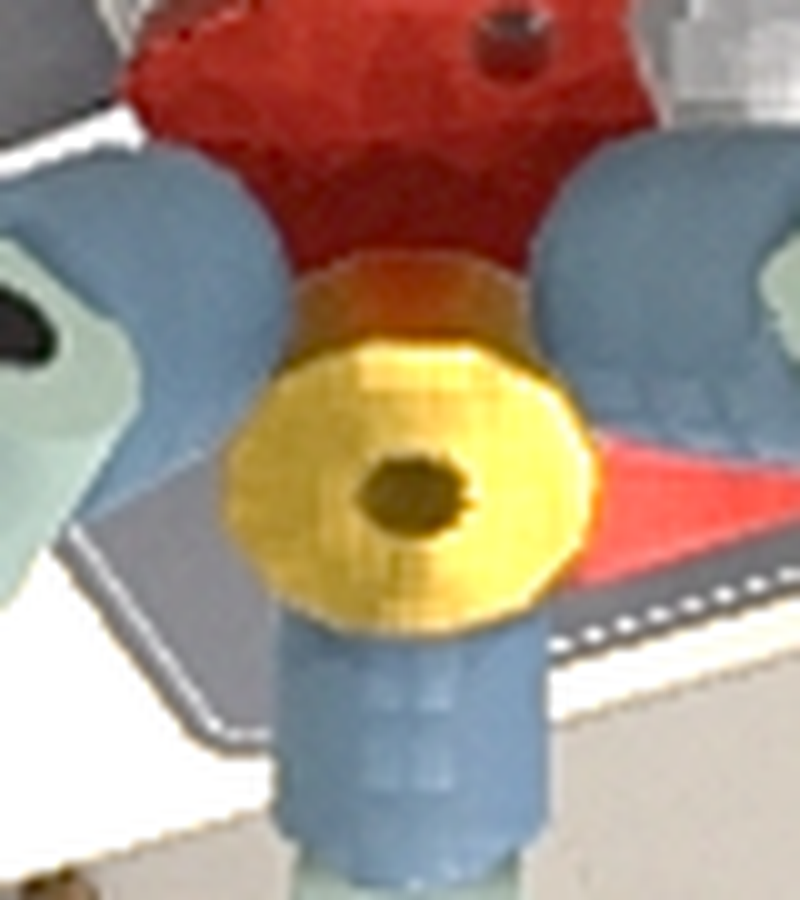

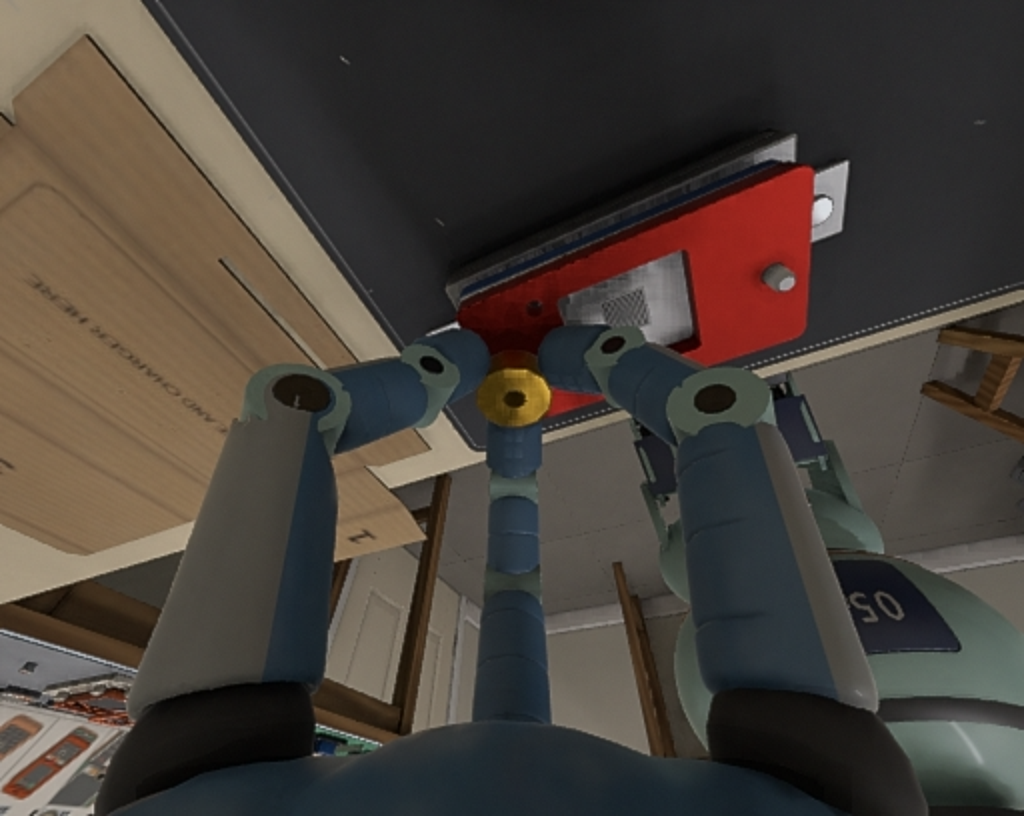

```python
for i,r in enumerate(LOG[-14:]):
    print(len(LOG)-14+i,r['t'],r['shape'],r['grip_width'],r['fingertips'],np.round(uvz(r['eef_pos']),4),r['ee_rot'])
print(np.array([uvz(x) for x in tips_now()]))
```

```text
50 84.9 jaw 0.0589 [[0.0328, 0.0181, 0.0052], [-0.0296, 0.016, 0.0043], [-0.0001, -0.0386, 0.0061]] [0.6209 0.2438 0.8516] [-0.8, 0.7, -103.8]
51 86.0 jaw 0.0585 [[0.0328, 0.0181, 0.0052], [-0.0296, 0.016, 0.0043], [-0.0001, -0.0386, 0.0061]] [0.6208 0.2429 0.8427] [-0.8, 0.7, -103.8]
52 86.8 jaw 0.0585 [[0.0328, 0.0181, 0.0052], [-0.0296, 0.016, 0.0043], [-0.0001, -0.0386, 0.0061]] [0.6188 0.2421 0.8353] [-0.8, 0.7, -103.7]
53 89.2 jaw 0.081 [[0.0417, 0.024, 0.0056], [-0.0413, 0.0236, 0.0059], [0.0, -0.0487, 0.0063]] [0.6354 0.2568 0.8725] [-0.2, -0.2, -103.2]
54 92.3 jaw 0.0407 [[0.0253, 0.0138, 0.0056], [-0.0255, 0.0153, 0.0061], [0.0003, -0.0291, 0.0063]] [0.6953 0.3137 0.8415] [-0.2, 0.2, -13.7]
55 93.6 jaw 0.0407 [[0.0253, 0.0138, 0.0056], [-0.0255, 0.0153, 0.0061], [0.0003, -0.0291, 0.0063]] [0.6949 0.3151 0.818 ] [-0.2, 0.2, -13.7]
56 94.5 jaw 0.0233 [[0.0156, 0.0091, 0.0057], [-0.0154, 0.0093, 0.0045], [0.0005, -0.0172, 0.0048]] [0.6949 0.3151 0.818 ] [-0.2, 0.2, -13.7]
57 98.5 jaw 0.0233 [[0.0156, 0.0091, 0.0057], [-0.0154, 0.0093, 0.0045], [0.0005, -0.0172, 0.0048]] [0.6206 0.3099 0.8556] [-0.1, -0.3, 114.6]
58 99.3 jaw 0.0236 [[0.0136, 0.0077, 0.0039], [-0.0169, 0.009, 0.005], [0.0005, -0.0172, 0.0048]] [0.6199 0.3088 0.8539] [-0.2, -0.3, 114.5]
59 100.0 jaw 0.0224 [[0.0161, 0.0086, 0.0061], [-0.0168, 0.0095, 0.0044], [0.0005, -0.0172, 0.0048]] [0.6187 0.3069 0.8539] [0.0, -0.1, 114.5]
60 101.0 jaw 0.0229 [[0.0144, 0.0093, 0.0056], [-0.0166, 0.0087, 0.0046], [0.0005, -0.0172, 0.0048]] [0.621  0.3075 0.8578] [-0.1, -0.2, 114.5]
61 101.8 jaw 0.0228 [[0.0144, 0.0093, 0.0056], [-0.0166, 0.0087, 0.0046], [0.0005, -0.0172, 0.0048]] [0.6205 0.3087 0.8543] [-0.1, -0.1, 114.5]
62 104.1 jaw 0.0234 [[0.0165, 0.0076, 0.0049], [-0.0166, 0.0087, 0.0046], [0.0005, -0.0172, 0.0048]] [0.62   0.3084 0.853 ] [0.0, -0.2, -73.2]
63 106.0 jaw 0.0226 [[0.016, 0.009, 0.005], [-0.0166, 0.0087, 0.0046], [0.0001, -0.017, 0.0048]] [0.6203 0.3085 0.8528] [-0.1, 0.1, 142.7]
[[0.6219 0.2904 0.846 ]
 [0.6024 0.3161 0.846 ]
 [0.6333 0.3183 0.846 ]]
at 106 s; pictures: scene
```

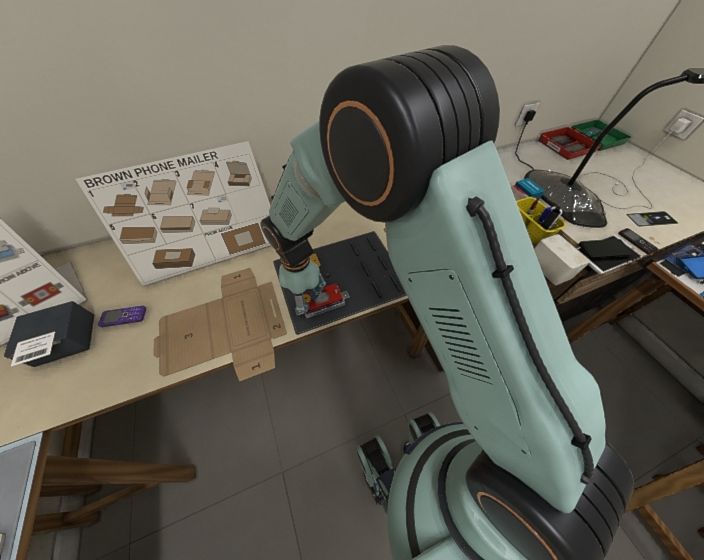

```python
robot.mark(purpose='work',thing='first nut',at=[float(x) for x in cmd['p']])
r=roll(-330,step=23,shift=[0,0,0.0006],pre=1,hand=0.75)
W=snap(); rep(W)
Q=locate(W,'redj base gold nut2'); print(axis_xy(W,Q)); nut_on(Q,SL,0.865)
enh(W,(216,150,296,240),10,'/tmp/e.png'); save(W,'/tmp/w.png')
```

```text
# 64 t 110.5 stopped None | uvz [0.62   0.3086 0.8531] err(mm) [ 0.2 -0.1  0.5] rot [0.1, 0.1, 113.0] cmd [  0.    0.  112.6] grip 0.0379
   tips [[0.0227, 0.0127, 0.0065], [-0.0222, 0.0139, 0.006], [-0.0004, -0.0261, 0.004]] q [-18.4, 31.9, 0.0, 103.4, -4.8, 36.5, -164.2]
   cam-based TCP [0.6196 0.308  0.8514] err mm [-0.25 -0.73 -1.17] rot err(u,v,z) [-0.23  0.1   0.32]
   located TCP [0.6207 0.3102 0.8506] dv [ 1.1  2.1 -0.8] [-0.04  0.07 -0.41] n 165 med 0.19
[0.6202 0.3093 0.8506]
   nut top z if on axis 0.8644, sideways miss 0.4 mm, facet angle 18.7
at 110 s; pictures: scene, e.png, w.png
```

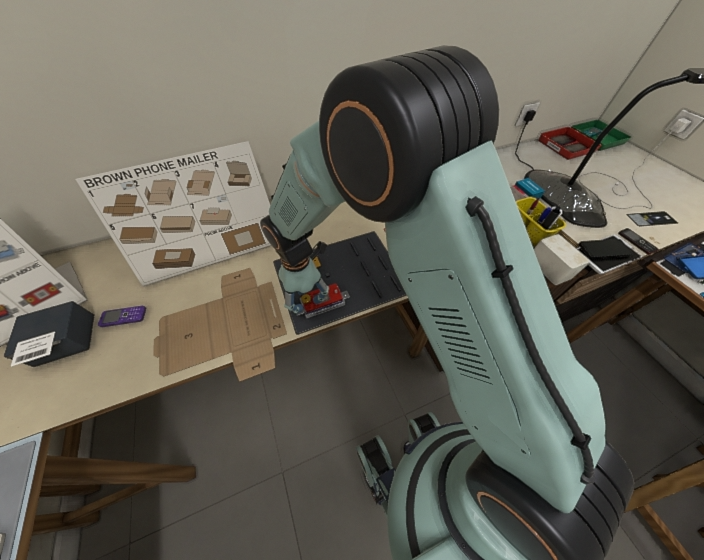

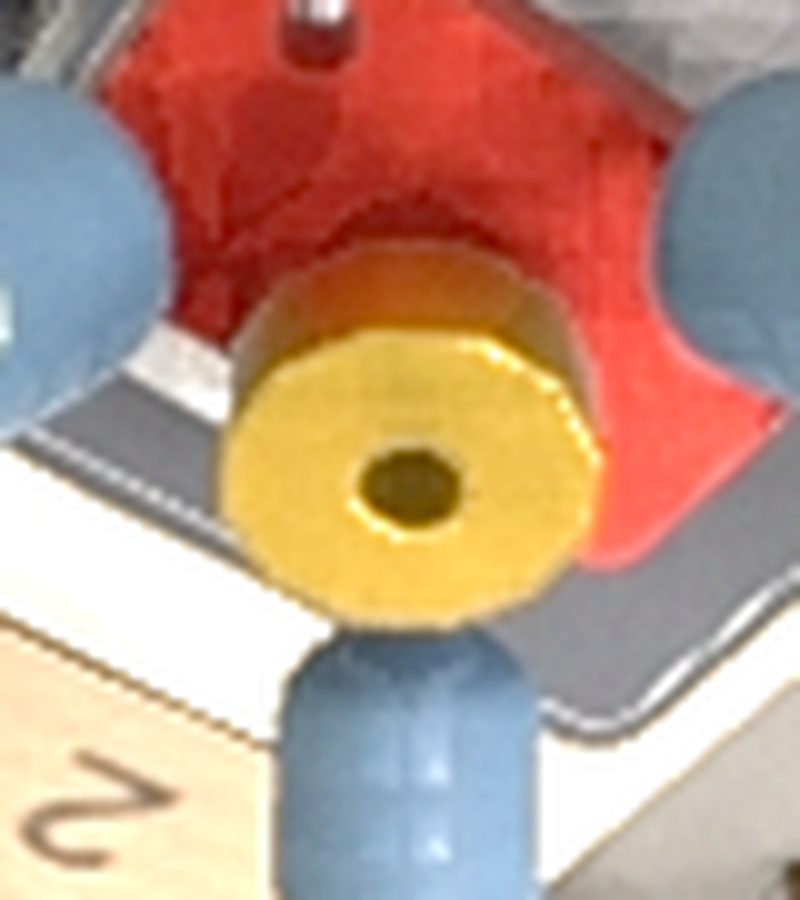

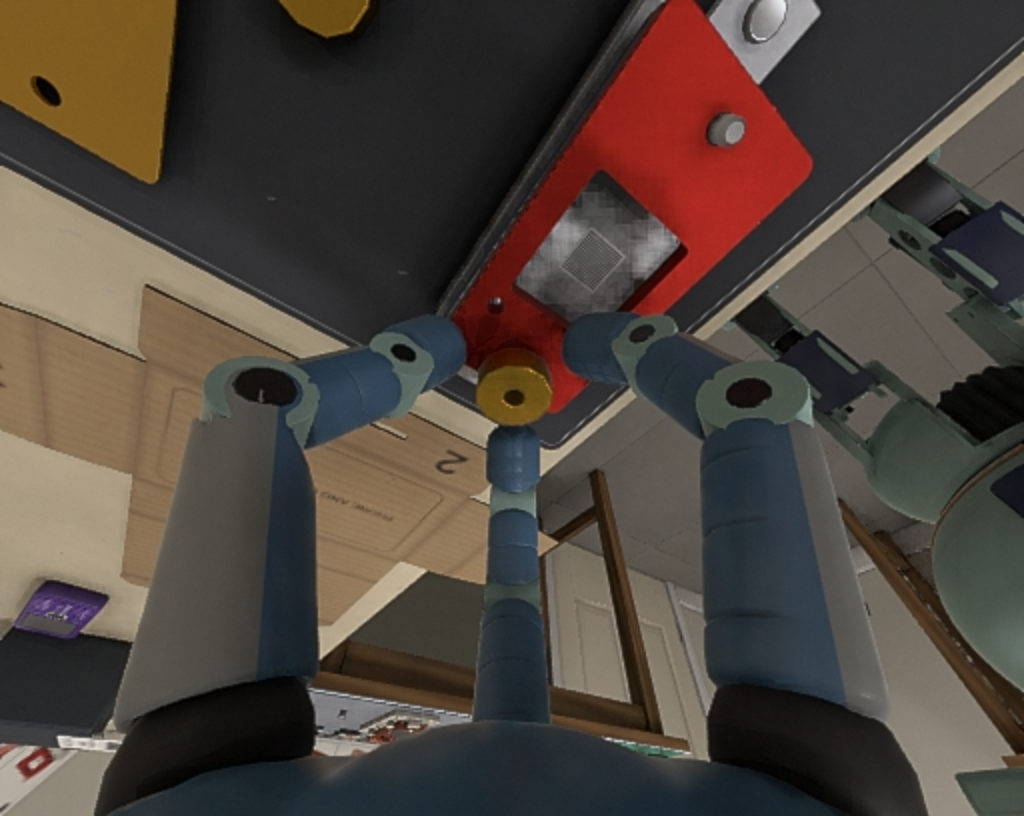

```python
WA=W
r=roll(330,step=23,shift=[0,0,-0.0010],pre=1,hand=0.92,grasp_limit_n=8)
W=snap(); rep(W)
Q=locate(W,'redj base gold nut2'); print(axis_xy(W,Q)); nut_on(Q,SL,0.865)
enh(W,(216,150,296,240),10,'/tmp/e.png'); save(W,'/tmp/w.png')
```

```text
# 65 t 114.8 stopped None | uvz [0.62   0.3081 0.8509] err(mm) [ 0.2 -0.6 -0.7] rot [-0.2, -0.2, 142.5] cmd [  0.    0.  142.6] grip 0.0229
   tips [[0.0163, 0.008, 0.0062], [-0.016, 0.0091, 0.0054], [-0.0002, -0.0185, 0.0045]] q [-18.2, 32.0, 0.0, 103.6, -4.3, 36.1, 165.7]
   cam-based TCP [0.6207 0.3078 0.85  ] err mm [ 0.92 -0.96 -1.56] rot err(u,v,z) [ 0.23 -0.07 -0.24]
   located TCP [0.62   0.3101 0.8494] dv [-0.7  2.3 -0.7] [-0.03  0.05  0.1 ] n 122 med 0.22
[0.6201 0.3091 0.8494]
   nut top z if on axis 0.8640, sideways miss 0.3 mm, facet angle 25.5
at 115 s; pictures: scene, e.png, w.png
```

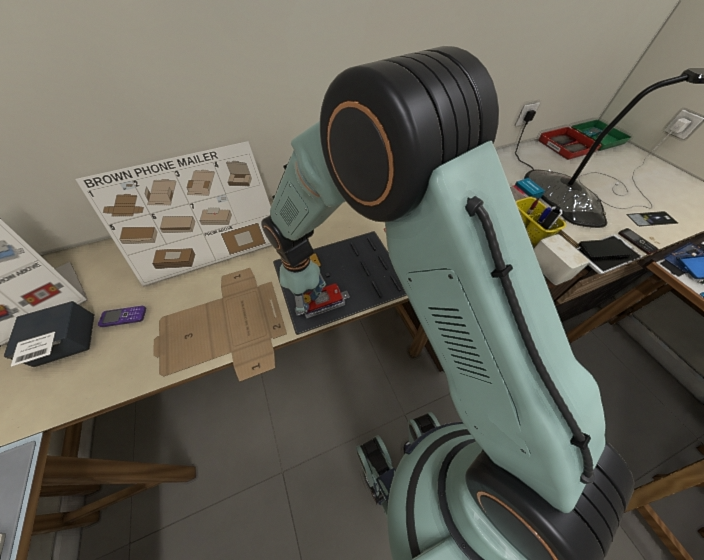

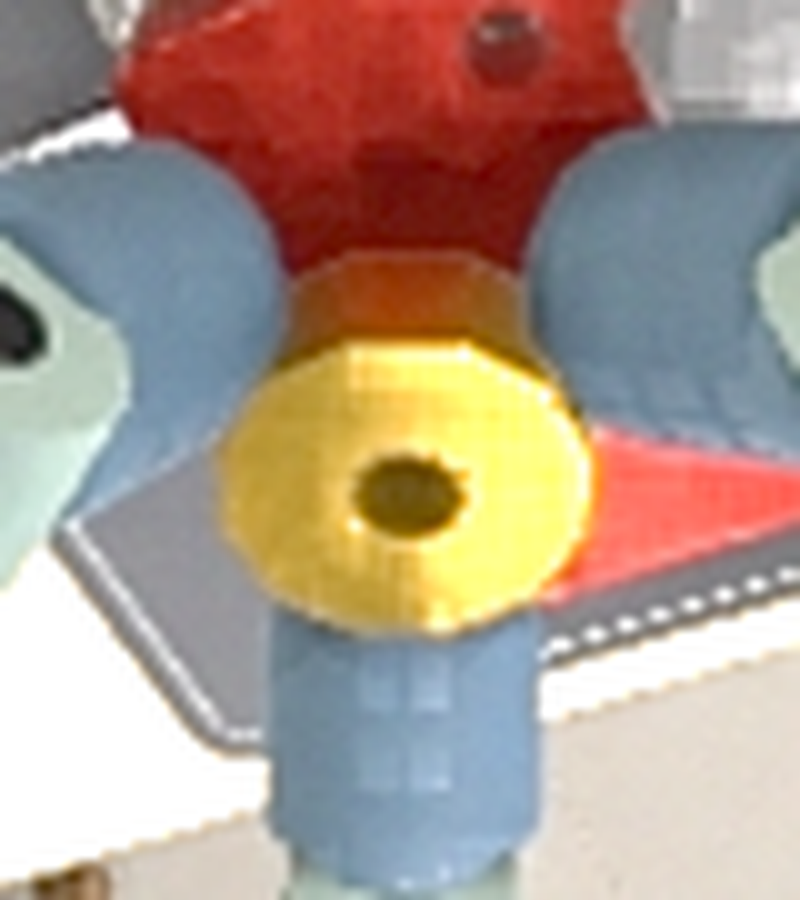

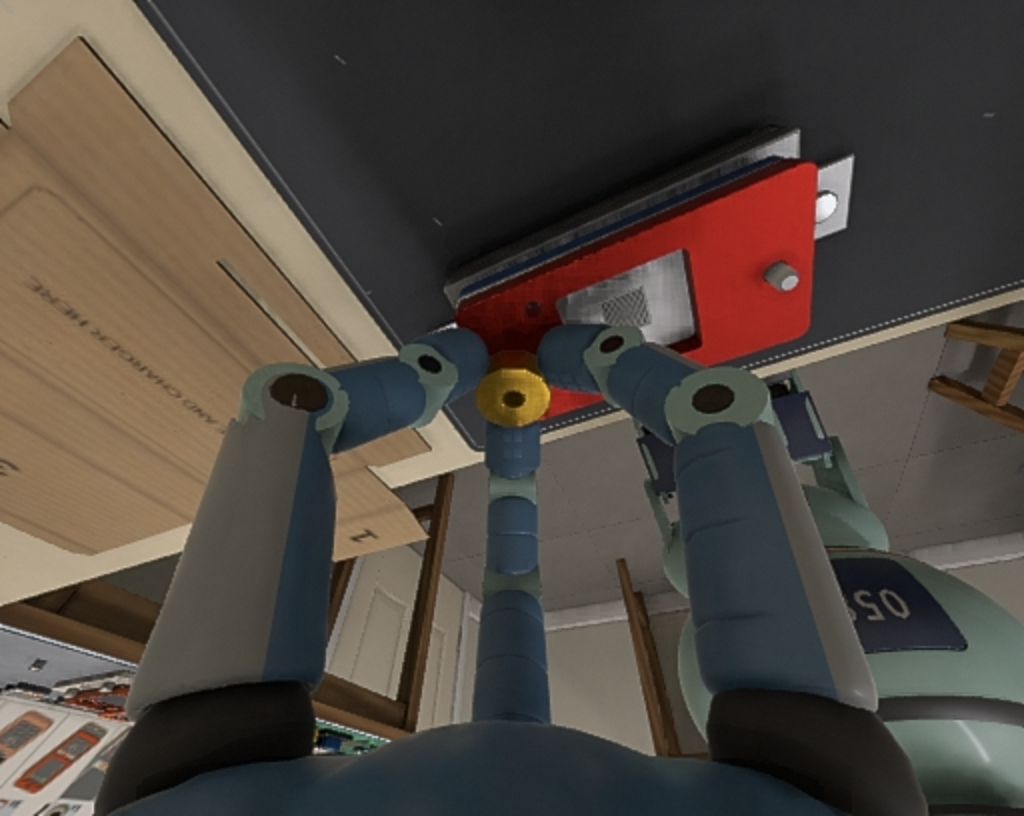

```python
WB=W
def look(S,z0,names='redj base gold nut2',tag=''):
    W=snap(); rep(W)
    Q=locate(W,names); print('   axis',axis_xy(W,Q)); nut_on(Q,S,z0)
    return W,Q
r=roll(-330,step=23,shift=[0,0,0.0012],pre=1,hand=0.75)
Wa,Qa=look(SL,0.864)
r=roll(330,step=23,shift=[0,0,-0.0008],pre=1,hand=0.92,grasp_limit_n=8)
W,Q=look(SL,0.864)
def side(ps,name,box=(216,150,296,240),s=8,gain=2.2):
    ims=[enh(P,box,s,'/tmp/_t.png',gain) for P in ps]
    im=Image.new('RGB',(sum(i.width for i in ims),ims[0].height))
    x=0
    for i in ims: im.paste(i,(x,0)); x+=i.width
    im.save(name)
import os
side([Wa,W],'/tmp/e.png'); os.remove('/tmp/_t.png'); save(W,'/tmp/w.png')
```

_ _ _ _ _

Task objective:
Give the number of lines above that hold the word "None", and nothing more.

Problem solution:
2